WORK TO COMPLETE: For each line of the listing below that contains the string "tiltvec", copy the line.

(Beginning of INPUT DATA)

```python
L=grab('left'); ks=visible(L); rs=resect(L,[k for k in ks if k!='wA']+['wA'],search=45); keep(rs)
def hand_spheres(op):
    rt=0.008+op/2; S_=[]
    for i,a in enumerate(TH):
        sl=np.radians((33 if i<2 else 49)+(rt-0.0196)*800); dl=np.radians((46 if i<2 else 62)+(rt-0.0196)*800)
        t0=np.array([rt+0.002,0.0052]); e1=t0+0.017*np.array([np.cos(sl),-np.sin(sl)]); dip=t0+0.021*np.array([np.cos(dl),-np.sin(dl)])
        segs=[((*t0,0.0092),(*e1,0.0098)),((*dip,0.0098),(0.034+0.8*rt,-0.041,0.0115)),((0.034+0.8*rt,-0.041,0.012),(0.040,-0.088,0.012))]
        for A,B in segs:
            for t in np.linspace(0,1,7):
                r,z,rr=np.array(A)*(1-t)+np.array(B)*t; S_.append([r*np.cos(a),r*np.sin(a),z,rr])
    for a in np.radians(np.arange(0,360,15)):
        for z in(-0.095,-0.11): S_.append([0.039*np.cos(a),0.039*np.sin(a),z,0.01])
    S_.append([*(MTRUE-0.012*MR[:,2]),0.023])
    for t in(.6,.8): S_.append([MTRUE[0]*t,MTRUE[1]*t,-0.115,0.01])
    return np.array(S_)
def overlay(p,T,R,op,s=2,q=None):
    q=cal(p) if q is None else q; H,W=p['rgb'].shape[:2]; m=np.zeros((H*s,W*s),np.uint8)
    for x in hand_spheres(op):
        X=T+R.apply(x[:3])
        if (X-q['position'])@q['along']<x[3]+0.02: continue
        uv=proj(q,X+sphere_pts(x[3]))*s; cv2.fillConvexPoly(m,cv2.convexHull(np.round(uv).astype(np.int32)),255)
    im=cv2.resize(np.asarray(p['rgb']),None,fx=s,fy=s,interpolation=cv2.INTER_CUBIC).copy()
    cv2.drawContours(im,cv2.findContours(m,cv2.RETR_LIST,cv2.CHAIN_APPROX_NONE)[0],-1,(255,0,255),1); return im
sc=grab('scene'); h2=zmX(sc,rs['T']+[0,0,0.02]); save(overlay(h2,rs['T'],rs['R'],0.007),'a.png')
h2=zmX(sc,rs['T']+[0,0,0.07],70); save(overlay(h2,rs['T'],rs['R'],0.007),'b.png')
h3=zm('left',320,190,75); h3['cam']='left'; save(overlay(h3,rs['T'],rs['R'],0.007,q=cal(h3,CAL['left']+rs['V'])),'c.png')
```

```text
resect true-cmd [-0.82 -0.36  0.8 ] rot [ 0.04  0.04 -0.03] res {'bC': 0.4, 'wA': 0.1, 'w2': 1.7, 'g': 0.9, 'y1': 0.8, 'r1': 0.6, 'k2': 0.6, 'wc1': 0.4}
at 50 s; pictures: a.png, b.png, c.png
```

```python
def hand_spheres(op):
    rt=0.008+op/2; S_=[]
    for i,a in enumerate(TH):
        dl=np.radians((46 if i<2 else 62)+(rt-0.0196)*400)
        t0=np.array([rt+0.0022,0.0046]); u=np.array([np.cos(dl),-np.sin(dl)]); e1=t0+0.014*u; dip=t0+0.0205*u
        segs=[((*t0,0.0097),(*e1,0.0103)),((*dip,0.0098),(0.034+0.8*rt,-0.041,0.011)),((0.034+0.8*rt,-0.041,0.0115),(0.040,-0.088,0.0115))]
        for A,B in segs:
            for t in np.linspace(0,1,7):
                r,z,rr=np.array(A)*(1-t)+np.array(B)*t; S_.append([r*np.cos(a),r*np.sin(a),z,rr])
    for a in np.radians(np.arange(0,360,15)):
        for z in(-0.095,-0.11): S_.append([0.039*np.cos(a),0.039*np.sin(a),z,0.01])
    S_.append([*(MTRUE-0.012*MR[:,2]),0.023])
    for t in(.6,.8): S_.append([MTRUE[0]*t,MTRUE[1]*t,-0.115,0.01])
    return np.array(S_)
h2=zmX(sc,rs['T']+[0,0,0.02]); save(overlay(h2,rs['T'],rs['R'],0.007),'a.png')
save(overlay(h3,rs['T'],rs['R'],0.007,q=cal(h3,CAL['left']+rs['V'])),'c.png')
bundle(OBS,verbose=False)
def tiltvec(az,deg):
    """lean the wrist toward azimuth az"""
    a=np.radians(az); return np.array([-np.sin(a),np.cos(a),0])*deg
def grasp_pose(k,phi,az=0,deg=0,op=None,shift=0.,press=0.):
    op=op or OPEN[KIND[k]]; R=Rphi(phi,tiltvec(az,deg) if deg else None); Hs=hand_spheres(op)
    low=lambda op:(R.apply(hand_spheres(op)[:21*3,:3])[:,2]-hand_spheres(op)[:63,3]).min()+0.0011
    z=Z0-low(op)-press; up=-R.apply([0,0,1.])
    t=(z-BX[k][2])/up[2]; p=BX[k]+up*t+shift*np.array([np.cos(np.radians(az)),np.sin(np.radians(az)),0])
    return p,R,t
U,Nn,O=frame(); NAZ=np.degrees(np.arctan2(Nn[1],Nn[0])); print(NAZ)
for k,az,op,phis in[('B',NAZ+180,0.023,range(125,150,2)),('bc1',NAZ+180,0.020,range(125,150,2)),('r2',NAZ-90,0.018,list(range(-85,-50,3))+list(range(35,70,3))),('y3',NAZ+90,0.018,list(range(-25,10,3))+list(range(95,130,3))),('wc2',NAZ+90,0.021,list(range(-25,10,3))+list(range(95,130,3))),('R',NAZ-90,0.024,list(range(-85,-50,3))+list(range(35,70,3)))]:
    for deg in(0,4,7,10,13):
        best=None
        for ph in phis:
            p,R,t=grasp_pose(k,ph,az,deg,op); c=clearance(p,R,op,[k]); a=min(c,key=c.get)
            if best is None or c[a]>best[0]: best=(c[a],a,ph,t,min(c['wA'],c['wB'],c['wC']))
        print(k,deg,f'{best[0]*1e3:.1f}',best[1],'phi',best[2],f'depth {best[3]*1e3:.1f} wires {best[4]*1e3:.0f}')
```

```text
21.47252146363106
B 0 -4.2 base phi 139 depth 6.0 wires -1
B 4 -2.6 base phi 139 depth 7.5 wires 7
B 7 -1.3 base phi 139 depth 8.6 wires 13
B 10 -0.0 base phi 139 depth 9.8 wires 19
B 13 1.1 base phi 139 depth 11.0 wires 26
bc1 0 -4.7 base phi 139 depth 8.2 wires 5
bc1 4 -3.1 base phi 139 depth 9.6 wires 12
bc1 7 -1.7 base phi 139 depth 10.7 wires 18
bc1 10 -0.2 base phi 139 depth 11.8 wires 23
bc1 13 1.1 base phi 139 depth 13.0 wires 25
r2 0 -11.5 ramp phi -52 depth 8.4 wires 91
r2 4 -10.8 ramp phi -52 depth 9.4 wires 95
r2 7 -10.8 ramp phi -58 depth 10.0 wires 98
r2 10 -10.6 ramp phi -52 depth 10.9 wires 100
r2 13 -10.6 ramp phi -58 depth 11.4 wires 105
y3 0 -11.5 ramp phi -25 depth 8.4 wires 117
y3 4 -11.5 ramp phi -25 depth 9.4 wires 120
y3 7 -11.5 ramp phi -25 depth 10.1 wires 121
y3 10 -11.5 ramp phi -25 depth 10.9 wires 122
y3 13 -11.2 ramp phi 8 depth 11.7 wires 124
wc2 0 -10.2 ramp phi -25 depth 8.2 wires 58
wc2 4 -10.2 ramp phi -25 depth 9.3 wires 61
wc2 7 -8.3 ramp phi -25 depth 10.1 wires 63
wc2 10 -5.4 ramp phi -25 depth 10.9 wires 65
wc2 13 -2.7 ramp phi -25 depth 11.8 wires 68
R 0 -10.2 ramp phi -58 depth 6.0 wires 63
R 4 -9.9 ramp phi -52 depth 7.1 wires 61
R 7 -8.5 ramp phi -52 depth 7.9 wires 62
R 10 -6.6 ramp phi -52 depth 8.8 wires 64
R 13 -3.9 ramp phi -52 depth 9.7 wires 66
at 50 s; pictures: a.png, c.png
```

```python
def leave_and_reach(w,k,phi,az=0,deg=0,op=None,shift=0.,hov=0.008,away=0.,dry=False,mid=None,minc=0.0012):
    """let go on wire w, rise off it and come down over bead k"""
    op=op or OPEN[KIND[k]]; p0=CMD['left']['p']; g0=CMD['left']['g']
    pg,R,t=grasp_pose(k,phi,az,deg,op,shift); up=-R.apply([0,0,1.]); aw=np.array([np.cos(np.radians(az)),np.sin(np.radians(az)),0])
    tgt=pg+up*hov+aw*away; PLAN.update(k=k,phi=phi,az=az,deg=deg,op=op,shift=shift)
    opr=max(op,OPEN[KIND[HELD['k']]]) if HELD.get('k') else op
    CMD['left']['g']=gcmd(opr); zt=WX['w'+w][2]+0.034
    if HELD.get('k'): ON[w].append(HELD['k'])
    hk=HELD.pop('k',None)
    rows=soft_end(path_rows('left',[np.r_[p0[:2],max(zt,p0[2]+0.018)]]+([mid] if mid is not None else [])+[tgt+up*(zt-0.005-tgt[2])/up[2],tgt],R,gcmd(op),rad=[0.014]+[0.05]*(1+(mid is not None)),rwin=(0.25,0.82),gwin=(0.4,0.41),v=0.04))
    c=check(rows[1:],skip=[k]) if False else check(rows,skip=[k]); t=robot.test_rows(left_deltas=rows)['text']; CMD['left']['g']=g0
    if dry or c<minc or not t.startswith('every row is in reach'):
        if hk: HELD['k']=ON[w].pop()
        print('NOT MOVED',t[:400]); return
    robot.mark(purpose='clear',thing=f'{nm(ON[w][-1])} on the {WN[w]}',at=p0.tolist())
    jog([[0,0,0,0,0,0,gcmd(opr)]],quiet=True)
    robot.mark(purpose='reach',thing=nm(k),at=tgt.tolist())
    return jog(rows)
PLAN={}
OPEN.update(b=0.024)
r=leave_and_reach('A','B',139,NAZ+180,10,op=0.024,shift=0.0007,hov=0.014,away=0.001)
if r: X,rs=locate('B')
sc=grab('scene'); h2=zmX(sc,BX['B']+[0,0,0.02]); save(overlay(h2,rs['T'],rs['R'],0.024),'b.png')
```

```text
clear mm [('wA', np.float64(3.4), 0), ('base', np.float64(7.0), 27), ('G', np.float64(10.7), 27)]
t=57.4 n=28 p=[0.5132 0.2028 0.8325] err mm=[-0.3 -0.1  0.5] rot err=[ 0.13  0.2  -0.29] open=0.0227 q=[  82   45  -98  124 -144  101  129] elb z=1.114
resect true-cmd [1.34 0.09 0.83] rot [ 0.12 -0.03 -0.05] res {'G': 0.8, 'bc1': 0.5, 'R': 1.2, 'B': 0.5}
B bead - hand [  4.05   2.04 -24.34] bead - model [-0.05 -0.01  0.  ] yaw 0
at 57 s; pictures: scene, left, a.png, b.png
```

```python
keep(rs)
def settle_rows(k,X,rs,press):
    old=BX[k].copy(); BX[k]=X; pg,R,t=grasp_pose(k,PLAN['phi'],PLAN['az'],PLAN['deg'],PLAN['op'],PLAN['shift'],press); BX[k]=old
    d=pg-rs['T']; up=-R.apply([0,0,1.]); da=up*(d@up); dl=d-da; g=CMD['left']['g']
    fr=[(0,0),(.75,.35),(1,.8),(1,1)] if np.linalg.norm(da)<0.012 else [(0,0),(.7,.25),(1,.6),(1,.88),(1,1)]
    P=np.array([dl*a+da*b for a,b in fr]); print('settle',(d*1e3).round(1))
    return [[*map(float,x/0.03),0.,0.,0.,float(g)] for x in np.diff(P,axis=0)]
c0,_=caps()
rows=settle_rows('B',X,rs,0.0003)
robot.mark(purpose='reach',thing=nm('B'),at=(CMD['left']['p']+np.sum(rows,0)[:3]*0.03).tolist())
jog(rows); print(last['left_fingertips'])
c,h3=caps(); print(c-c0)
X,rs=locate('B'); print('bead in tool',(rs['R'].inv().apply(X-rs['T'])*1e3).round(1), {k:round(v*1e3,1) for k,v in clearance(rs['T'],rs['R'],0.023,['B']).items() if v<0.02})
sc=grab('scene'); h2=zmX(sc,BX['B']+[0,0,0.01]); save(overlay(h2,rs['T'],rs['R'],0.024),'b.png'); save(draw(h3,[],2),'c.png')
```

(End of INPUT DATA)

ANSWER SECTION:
def tiltvec(az,deg):
    op=op or OPEN[KIND[k]]; R=Rphi(phi,tiltvec(az,deg) if deg else None); Hs=hand_spheres(op)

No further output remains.